Görür, Kuzey Anadolu Fayı’nın (KAF) dünyanın en aktif fay hatlarından biri olduğunu vurgulayarak, 1999’da Kocaeli’nde kırılan fayın batısında İstanbul’un bulunduğunu ve bölgede en az 7,2 büyüklüğünde deprem olasılığının çok yüksek olduğunu belirtti. 1766’da gerçekleşen son büyük depremin üzerinden 250 yıl geçtiğini hatırlatan Görür, “Marmara’nın deprem üretme zamanı doldu. Dua ederek bu mekanizmayı durduramazsınız” dedi.
Avrupa yakası daha riskli
Olası depremde yıkımın en yoğun şekilde Avrupa yakasında görüleceğini dile getiren Görür, bazı bölgelerde şiddetin 8-9 seviyesine ulaşabileceğini, bu düzeyde en sağlam binaların bile hasar görebileceğini ifade etti. Özellikle deniz kenarında oturanların, deprem sırasında ivme ve yıkım riskinin daha yüksek olduğuna dikkat çekti.
Dünyadan örnekler: “Bu kader değil, zafiyet”

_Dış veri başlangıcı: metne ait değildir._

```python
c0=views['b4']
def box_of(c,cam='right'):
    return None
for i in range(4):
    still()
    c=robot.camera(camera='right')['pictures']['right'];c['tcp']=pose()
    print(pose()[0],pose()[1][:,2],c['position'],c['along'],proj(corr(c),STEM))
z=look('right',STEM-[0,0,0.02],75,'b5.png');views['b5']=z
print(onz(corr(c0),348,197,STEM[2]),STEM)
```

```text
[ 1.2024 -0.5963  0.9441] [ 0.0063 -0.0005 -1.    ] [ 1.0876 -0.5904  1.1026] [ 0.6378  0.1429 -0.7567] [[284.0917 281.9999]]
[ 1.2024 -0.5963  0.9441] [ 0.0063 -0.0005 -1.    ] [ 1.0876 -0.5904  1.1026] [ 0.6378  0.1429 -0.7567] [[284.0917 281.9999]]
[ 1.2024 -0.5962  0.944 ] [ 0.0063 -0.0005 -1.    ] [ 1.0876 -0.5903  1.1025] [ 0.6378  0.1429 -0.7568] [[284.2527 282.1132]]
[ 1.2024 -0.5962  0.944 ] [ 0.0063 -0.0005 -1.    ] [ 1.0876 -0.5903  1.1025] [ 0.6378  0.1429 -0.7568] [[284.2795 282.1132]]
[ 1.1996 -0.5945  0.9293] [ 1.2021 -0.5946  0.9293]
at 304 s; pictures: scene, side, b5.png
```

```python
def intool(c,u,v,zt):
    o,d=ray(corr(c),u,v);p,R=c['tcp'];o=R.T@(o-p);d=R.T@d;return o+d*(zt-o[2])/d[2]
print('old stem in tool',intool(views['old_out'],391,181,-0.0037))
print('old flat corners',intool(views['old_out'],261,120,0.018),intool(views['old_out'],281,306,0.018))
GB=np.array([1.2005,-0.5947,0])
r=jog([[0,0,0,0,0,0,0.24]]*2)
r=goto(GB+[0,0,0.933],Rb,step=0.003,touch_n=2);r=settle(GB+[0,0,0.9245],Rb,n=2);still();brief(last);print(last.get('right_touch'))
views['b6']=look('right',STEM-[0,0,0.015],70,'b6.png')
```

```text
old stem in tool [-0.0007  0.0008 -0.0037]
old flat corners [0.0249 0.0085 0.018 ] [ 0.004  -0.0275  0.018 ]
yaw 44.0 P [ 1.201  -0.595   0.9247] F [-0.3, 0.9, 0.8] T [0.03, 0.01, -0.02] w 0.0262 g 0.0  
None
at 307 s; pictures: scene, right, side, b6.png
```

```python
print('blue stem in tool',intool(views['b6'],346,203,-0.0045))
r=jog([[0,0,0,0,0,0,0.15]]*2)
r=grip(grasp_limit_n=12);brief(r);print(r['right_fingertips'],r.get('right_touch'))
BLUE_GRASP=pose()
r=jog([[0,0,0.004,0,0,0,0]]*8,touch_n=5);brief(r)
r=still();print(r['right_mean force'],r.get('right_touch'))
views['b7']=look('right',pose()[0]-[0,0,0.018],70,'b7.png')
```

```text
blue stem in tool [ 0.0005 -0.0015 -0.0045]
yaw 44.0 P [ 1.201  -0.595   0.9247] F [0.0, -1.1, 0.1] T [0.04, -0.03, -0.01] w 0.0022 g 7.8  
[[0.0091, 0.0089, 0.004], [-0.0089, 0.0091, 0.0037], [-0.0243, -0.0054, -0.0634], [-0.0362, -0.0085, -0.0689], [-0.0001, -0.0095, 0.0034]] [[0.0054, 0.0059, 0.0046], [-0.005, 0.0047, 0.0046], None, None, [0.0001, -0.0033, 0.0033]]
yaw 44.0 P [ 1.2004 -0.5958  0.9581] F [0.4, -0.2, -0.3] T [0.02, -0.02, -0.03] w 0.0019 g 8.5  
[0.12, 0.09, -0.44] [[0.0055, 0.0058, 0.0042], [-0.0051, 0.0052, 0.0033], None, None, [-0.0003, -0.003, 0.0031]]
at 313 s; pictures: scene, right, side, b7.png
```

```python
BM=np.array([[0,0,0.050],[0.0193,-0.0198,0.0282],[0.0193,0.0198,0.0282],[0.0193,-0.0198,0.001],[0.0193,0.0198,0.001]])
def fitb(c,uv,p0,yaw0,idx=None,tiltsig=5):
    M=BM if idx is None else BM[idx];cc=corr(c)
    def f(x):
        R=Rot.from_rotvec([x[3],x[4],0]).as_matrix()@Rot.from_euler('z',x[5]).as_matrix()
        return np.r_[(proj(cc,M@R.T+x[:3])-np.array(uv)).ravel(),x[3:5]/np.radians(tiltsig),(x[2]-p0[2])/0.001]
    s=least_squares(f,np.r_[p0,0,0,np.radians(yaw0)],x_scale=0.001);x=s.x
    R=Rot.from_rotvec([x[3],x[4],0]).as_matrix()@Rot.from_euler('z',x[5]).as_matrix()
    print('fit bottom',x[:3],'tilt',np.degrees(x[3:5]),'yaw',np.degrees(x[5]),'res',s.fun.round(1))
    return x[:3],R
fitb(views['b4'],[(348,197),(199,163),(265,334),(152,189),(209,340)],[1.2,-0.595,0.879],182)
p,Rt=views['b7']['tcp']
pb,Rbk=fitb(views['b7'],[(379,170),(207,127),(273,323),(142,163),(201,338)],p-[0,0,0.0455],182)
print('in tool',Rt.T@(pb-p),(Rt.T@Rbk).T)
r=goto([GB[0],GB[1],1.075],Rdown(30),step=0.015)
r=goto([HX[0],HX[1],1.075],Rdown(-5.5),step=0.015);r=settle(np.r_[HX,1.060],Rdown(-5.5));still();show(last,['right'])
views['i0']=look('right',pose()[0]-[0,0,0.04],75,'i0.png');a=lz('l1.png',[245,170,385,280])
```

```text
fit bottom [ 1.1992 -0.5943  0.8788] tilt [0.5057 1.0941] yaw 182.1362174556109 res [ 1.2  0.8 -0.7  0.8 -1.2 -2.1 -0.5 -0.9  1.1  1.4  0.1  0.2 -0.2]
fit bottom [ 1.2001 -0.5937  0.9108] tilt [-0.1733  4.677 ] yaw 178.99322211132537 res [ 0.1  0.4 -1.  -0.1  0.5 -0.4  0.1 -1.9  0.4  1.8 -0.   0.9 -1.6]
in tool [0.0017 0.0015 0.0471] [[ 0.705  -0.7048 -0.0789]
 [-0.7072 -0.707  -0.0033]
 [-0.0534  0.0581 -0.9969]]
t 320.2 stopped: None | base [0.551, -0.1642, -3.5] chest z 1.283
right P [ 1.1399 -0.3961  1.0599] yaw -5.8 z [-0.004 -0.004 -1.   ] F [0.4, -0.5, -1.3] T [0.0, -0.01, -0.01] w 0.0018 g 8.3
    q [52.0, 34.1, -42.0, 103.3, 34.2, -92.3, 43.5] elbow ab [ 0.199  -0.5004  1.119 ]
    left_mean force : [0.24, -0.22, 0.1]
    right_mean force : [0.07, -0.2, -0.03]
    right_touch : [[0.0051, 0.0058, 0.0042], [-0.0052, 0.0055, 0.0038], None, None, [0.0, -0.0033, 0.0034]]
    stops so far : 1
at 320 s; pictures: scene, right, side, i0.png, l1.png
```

Kamçatka, Japonya, California ve Tayvan gibi bölgelerde büyük depremlerde can kaybı yaşanmadığını hatırlatan Görür, bunun halkın sorumluluğu ve yöneticilerin bilime dayalı çalışmaları sayesinde mümkün olduğunu söyledi. “Bizde ise binlerce insan diri diri toprağa gömülüyor. Bu kader değil, yönetim zafiyetidir” dedi.
Siyasetçilere çağrı
Deprem dirençli şehir sözü vermeyen siyasetçilere oy verilmemesi gerektiğini belirten Görür, “Biz talep etmezsek hiçbir şey değişmez” diyerek toplumsal baskının önemine vurgu yaptı.
“Bilinç ya da bedel” uyarısı
Masa altı, hayat üçgeni gibi bireysel önlemlerin önemli olduğunu ancak asıl çözümün bilim temelli, uzun vadeli kentsel dönüşüm olduğunu söyleyen Görür, “Deprem hayatın bir gerçeği, onu durduramazsınız. Ama bilimin ışığında can kayıpsız atlatabilirsiniz. Ya bu bilinçle hareket edeceğiz ya da felaketin bedelini ödeyeceğiz” sözleriyle uyarısını yineledi.